0.6

55.9K 2.6K 386
                                    

Buyurun bölüme :)
Oylarımızı peşin alıyoruz akskdksk

...

Günlerden Cuma, mevsimlerden ilkbahar, aylardan ise Mart'tı.

Kış Ankara'yı yavaş yavaş terk ederken, sabah ayazı nereye der gibi soğuk havayı tutuyordu. Afyon dinlenme tesislerini aratmayacak soğuk genç kızın içine işlerken, girdiği kantinde sağa sola bakınıp, sakin adımlarla boş bir masaya ilerledi.

Bu hayatta sabah derslerinin onun sınavı olduğuna yemin edebilirdi.

Sabahın köründe kalkmasının huysuzluğu bir yana, deri ceketinin üstüne almak zorunda kaldığı şalı öğlene doğru boynundan düşüp, elinde yük olarak kalacaktı ama almasa da tabiri caizse götü donuyordu.

Sabahın köründe ders olmasa, ne yatağından kalkardı, ne de havayı umursardı ama işte, devamsızlık dediğin bir çileyse Nil gerçek bir çilekeşti.

Boynundan çıkardığı şalı yandaki sandalyeye ve telefonunu da masada önüne bıraktı. Saçlarını düzeltmesi, ekrandan derse yarım saat kaldığını kontrol etmesi ve geriye yaslanıp çevreyi tanıması saniyeler içinde gerçekleşmişti.

Aradığı simayı göremedi, yakın arkadaşı bugün derse geç kalacak gibi duruyordu ama umursamadı. Nasılsa onun yerine de imza atar, arkadaşı da ikinci derse yetiştirdi.

Koyu kahve saçlarını tek omzunda topladı, düz saçlı olmanın zorluklarından biri de devamlı dolanan ve asabını bozan tellerdi. Şöyle bir çevreye baktı ve gizli saklı bir şey yapıyor gibi eli çantasına gitti. Avuç içi kadar tarağı yasaklı bir madde gibi eli arasına saklayıp, sol tarafına topladığı saçlarına sürdü.

İşte şimdi keyfi yerine gelmişti.

Sırıtışı ile birlikte tarağı eski yerine koyduğu sıralarda, farkında olmadığı ama onun içmesi adına alınan kahvenin karton bardağını genç adamın elleri kavradı. Siyasal Bilgiler Fakültesi bu üniversitede çok bildiği bir yer değildi, kapısından geçtiği bile var mıydı, çocuk bir an hatırlayamadı.

Karşısında duran ve kendisini daha fark etmemiş kız, onu buraya kadar getirmişti.

Oysa Yağız bugün bu okula elinde kahveyle değil, güçlü bir yumrukla geleceğine oldukça emindi.
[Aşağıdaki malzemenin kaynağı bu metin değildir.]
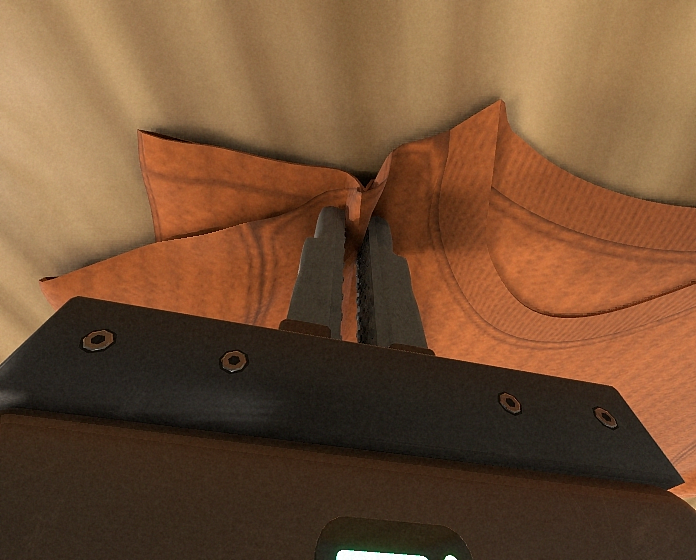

Dört gün boyunca ısrarla gelen mesajlar, daha önce de olduğu gibi kendiyle dalga geçen birtakım ergeni ona düşündürmüştü ve siniri olabildiğince bozulmuştu.
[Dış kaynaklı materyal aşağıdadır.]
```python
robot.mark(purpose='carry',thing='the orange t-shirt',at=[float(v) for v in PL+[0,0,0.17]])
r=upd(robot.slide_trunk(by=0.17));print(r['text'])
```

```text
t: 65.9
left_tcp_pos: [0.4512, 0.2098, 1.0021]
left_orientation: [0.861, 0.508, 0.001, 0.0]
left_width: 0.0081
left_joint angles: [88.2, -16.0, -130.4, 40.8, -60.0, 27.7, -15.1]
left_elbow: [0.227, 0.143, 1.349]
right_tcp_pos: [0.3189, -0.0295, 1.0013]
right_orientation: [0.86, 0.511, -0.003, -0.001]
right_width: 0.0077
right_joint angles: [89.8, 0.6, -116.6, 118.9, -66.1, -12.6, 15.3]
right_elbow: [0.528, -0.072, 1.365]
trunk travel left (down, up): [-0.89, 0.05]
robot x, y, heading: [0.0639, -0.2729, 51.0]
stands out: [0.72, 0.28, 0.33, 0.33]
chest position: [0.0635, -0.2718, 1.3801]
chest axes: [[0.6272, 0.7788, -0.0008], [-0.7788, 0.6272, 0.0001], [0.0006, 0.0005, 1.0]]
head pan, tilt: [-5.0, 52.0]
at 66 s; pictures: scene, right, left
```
Ancak beklediği asla koyu kahve saçlara eşlik eden, uzaktan neredeyse siyah görünen gözlere sahip bir genç kız değildi. Nil Gökçe Onan, ona numaranın sahibi olarak verilen isimdi ve Yağız doğru söylemiş olduğuna mı, yoksa diğerinden çok daha güzel olan ismi söylememesine mi şaşırsa bilememişti.
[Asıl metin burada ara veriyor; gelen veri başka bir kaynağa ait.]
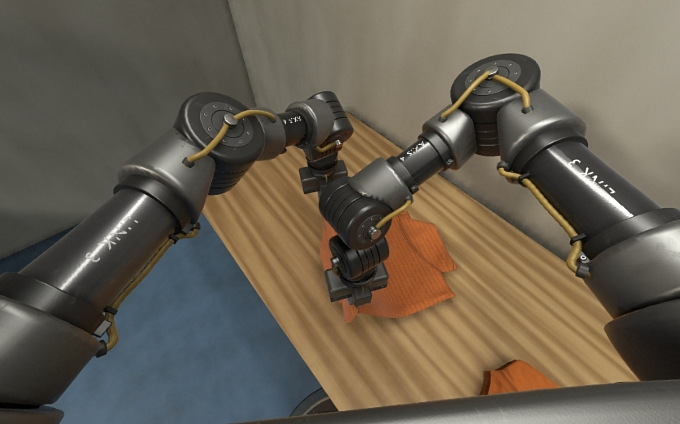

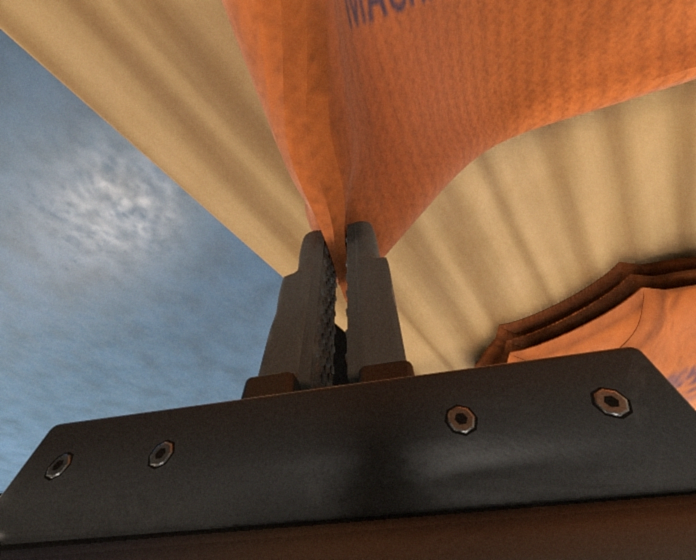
Adımları kızın olduğu masaya yöneldi, aynı anda Nil çoktan kafasını kaldırmış ve sonunda gözleri ona doğru yönelen bedeni seçmişti. Birkaç adım önündeydi, tüm heybeti ile dikiliyor, deri ceketi ve o bacaklara ne giyse yakışırdı dedirten pantolonu ile bir dizi sahnesinden fırlamış gibi görünüyordu.

Vicdansız, diye düşündü Nil. Bu da artık vicdansızlıktı be canım, gerçek aşığın karşısına da maşuk böyle çıkar mıydı!?

Oğlanın her adımı kızın kalbini daha da hızlandırdı, mesajda şakımak kolaydı da, kızın boğazını kurutan hisse bakılırsa yüz yüze konuşmak öyle pek de kolay olmayacaktı.

Kolay olsa zaten, Nil böyle şeyler de yapacak biri değil de, işte bazen insan zorunda kalıyordu. Mesela klavye delikanlısı olmak onun suçu değildi veya hoşlandığı çocuğun gerçekten de bakışlarındaki sertlikle adam korkutabilecek olması, elbette onun suçu değildi.